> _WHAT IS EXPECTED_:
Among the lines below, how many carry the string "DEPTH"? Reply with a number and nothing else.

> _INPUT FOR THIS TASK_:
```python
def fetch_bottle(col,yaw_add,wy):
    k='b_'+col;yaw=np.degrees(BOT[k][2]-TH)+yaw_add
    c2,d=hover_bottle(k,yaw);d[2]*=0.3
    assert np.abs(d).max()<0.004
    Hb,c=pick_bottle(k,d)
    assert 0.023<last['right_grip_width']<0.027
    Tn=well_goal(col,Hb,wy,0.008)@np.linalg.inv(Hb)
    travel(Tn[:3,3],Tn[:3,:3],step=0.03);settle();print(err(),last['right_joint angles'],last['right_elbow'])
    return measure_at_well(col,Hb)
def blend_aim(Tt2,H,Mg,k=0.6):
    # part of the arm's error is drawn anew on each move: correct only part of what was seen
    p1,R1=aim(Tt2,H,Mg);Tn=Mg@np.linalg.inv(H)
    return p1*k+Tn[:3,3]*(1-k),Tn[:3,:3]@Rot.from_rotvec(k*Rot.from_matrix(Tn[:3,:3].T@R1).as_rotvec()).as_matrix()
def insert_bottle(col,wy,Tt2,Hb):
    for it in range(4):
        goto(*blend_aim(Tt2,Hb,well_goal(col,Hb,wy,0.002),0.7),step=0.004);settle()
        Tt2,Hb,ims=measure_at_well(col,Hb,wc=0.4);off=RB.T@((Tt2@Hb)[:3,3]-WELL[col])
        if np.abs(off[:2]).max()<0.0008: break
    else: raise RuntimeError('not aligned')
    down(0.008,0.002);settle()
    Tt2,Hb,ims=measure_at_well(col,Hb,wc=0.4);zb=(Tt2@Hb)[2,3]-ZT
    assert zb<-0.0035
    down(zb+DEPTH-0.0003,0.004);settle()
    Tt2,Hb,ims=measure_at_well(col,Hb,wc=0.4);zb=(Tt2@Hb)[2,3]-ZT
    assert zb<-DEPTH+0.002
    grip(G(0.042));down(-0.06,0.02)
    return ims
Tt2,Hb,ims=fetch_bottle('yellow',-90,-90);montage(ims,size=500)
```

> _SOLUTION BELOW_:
2